CONSIDERS THE SITUATION HOPEFUL.

JOHN M. LANGSTON, while reiterating his own unalterable Republicanism, recognizes in Mr. Cleveland a wise man, and a statesman of no mean ability, sagacious and vigilant in the interest of his party. From what he knows personally of the President-elect, and judging from his former administration, Mr. Langston is led to have great hope of him so far as the colored American is concerned, and believes “that no action of his, tending to advance and promote the general good of the country, will be wanting."

UNIVERSAL SUFFRAGE. J. T. BUYS.

Translated and Condensed for THE LITERARY Digest from a Paper (75 pp.) in Gids, Amsterdam, December.

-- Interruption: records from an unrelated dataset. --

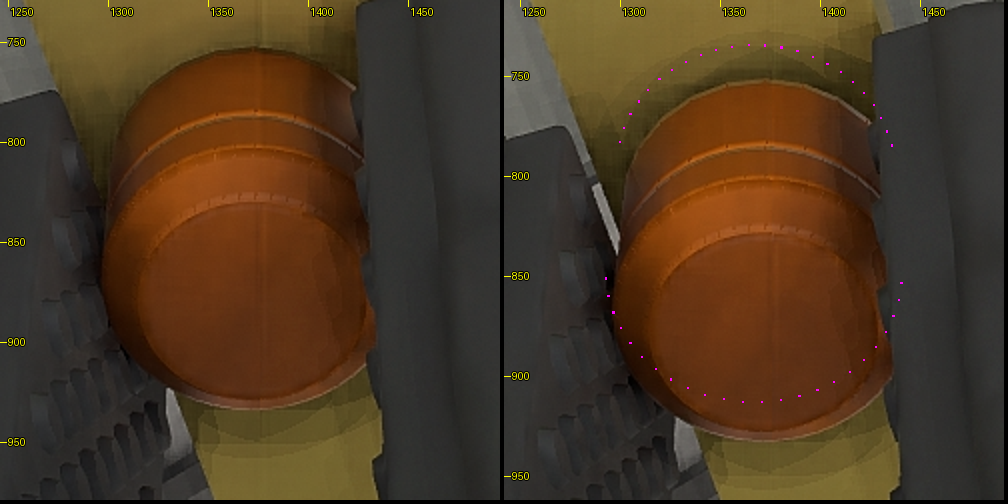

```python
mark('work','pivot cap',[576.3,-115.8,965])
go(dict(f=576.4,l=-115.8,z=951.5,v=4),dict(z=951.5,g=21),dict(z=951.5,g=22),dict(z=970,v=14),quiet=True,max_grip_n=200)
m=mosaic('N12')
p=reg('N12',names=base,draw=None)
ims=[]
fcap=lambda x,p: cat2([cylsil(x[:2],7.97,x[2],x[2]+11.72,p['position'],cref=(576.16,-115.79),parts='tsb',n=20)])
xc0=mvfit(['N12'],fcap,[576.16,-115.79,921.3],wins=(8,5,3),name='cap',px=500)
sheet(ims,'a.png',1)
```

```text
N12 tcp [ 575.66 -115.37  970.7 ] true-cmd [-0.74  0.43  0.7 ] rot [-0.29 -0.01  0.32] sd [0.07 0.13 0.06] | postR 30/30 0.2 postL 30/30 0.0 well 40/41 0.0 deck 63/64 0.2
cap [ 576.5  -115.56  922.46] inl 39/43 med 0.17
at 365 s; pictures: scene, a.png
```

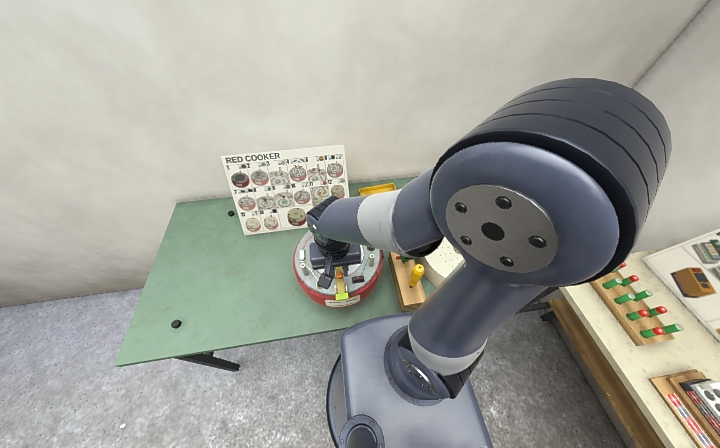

THE AUTHOR of this paper, formerly a member of the Lower House of Holland, and at present one of the leading political writers of that country, endeavors to prove that Universal Suffrage has everywhere tended to depreciate the value of the assemblies elected. He warns against the dangers which may result from giving too much power to such an assembly, and seeks to show that in the two model republics, the United States and Switzerland, the people place comparatively little confidence in their legislators.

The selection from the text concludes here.